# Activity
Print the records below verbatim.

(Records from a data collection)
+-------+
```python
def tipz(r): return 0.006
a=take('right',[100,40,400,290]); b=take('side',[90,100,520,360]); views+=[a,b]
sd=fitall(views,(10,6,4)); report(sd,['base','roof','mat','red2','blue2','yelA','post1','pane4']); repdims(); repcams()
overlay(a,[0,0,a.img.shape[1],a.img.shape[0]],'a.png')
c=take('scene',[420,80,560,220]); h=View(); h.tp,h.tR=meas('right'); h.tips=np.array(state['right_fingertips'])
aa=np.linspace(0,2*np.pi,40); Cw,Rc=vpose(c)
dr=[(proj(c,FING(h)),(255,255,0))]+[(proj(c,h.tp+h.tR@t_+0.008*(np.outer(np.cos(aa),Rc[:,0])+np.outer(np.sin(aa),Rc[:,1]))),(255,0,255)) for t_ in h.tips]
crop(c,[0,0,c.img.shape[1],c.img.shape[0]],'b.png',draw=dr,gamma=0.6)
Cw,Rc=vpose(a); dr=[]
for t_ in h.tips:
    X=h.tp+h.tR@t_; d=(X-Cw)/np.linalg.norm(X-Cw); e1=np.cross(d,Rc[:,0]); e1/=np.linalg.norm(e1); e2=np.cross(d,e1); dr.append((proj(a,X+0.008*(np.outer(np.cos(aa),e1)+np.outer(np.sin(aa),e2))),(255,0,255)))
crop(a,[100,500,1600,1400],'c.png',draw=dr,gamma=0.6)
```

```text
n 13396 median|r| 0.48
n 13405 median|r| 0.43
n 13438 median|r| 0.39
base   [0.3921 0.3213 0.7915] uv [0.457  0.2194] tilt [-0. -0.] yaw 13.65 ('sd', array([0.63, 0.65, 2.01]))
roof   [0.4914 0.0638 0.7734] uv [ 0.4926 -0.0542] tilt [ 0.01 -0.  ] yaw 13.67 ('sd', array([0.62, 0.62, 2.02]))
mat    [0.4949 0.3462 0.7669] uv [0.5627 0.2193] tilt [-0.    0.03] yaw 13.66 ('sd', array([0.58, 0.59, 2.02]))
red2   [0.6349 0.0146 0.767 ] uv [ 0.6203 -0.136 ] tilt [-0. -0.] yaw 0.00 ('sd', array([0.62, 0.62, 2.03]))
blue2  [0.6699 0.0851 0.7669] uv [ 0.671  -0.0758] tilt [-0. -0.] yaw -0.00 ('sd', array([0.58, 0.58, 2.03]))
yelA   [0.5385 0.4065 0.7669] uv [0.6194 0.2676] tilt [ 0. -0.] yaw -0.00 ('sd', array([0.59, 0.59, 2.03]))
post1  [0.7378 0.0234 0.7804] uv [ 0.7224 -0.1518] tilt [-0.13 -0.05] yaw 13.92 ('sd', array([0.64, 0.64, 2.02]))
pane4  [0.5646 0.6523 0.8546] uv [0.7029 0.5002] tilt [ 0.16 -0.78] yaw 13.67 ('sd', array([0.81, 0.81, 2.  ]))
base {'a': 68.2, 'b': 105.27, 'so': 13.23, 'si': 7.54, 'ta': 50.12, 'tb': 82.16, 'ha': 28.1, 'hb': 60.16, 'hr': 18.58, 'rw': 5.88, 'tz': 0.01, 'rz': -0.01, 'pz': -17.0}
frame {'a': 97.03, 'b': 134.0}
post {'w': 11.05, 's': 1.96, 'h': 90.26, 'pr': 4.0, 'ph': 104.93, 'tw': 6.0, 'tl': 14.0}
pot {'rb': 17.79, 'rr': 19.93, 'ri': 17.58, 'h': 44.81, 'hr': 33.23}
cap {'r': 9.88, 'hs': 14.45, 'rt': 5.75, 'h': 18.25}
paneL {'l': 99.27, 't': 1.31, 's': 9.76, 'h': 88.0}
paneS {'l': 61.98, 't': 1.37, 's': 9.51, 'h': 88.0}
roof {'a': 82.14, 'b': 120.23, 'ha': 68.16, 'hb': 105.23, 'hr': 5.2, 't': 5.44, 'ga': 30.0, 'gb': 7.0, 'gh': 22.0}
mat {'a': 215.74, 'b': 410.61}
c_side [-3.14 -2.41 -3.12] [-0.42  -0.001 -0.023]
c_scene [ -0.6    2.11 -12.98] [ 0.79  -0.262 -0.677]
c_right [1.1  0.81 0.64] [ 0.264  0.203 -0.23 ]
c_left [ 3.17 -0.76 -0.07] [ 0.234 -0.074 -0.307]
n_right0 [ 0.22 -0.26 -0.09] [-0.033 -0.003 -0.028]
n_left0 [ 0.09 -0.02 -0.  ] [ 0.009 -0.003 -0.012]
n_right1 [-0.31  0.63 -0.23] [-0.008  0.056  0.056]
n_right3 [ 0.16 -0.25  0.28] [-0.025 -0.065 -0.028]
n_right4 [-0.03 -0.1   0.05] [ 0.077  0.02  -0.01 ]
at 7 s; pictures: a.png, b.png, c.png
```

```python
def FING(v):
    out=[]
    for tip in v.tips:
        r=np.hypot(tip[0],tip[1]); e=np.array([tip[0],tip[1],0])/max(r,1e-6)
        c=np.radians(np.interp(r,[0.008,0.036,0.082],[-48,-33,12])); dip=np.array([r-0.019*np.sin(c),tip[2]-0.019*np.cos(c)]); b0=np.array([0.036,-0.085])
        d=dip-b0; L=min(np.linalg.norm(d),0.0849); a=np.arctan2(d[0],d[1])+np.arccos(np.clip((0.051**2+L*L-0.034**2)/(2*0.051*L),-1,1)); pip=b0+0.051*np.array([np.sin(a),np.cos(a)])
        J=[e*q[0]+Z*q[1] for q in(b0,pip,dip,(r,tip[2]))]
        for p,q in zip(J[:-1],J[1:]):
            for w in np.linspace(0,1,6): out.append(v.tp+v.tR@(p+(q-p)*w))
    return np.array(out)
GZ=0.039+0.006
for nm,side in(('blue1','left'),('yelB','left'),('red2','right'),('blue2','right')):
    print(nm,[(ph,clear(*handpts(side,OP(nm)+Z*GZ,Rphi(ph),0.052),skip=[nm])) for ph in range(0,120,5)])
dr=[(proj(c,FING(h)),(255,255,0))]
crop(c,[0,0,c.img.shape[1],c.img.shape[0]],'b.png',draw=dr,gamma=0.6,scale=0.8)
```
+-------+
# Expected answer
```python
def tipz(r): return 0.006
a=take('right',[100,40,400,290]); b=take('side',[90,100,520,360]); views+=[a,b]
sd=fitall(views,(10,6,4)); report(sd,['base','roof','mat','red2','blue2','yelA','post1','pane4']); repdims(); repcams()
overlay(a,[0,0,a.img.shape[1],a.img.shape[0]],'a.png')
c=take('scene',[420,80,560,220]); h=View(); h.tp,h.tR=meas('right'); h.tips=np.array(state['right_fingertips'])
aa=np.linspace(0,2*np.pi,40); Cw,Rc=vpose(c)
dr=[(proj(c,FING(h)),(255,255,0))]+[(proj(c,h.tp+h.tR@t_+0.008*(np.outer(np.cos(aa),Rc[:,0])+np.outer(np.sin(aa),Rc[:,1]))),(255,0,255)) for t_ in h.tips]
crop(c,[0,0,c.img.shape[1],c.img.shape[0]],'b.png',draw=dr,gamma=0.6)
Cw,Rc=vpose(a); dr=[]
for t_ in h.tips:
    X=h.tp+h.tR@t_; d=(X-Cw)/np.linalg.norm(X-Cw); e1=np.cross(d,Rc[:,0]); e1/=np.linalg.norm(e1); e2=np.cross(d,e1); dr.append((proj(a,X+0.008*(np.outer(np.cos(aa),e1)+np.outer(np.sin(aa),e2))),(255,0,255)))
crop(a,[100,500,1600,1400],'c.png',draw=dr,gamma=0.6)
```

```text
n 13396 median|r| 0.48
n 13405 median|r| 0.43
n 13438 median|r| 0.39
base   [0.3921 0.3213 0.7915] uv [0.457  0.2194] tilt [-0. -0.] yaw 13.65 ('sd', array([0.63, 0.65, 2.01]))
roof   [0.4914 0.0638 0.7734] uv [ 0.4926 -0.0542] tilt [ 0.01 -0.  ] yaw 13.67 ('sd', array([0.62, 0.62, 2.02]))
mat    [0.4949 0.3462 0.7669] uv [0.5627 0.2193] tilt [-0.    0.03] yaw 13.66 ('sd', array([0.58, 0.59, 2.02]))
red2   [0.6349 0.0146 0.767 ] uv [ 0.6203 -0.136 ] tilt [-0. -0.] yaw 0.00 ('sd', array([0.62, 0.62, 2.03]))
blue2  [0.6699 0.0851 0.7669] uv [ 0.671  -0.0758] tilt [-0. -0.] yaw -0.00 ('sd', array([0.58, 0.58, 2.03]))
yelA   [0.5385 0.4065 0.7669] uv [0.6194 0.2676] tilt [ 0. -0.] yaw -0.00 ('sd', array([0.59, 0.59, 2.03]))
post1  [0.7378 0.0234 0.7804] uv [ 0.7224 -0.1518] tilt [-0.13 -0.05] yaw 13.92 ('sd', array([0.64, 0.64, 2.02]))
pane4  [0.5646 0.6523 0.8546] uv [0.7029 0.5002] tilt [ 0.16 -0.78] yaw 13.67 ('sd', array([0.81, 0.81, 2.  ]))
base {'a': 68.2, 'b': 105.27, 'so': 13.23, 'si': 7.54, 'ta': 50.12, 'tb': 82.16, 'ha': 28.1, 'hb': 60.16, 'hr': 18.58, 'rw': 5.88, 'tz': 0.01, 'rz': -0.01, 'pz': -17.0}
frame {'a': 97.03, 'b': 134.0}
post {'w': 11.05, 's': 1.96, 'h': 90.26, 'pr': 4.0, 'ph': 104.93, 'tw': 6.0, 'tl': 14.0}
pot {'rb': 17.79, 'rr': 19.93, 'ri': 17.58, 'h': 44.81, 'hr': 33.23}
cap {'r': 9.88, 'hs': 14.45, 'rt': 5.75, 'h': 18.25}
paneL {'l': 99.27, 't': 1.31, 's': 9.76, 'h': 88.0}
paneS {'l': 61.98, 't': 1.37, 's': 9.51, 'h': 88.0}
roof {'a': 82.14, 'b': 120.23, 'ha': 68.16, 'hb': 105.23, 'hr': 5.2, 't': 5.44, 'ga': 30.0, 'gb': 7.0, 'gh': 22.0}
mat {'a': 215.74, 'b': 410.61}
c_side [-3.14 -2.41 -3.12] [-0.42  -0.001 -0.023]
c_scene [ -0.6    2.11 -12.98] [ 0.79  -0.262 -0.677]
c_right [1.1  0.81 0.64] [ 0.264  0.203 -0.23 ]
c_left [ 3.17 -0.76 -0.07] [ 0.234 -0.074 -0.307]
n_right0 [ 0.22 -0.26 -0.09] [-0.033 -0.003 -0.028]
n_left0 [ 0.09 -0.02 -0.  ] [ 0.009 -0.003 -0.012]
n_right1 [-0.31  0.63 -0.23] [-0.008  0.056  0.056]
n_right3 [ 0.16 -0.25  0.28] [-0.025 -0.065 -0.028]
n_right4 [-0.03 -0.1   0.05] [ 0.077  0.02  -0.01 ]
at 7 s; pictures: a.png, b.png, c.png
```

```python
def FING(v):
    out=[]
    for tip in v.tips:
        r=np.hypot(tip[0],tip[1]); e=np.array([tip[0],tip[1],0])/max(r,1e-6)
        c=np.radians(np.interp(r,[0.008,0.036,0.082],[-48,-33,12])); dip=np.array([r-0.019*np.sin(c),tip[2]-0.019*np.cos(c)]); b0=np.array([0.036,-0.085])
        d=dip-b0; L=min(np.linalg.norm(d),0.0849); a=np.arctan2(d[0],d[1])+np.arccos(np.clip((0.051**2+L*L-0.034**2)/(2*0.051*L),-1,1)); pip=b0+0.051*np.array([np.sin(a),np.cos(a)])
        J=[e*q[0]+Z*q[1] for q in(b0,pip,dip,(r,tip[2]))]
        for p,q in zip(J[:-1],J[1:]):
            for w in np.linspace(0,1,6): out.append(v.tp+v.tR@(p+(q-p)*w))
    return np.array(out)
GZ=0.039+0.006
for nm,side in(('blue1','left'),('yelB','left'),('red2','right'),('blue2','right')):
    print(nm,[(ph,clear(*handpts(side,OP(nm)+Z*GZ,Rphi(ph),0.052),skip=[nm])) for ph in range(0,120,5)])
dr=[(proj(c,FING(h)),(255,255,0))]
crop(c,[0,0,c.img.shape[1],c.img.shape[0]],'b.png',draw=dr,gamma=0.6,scale=0.8)
```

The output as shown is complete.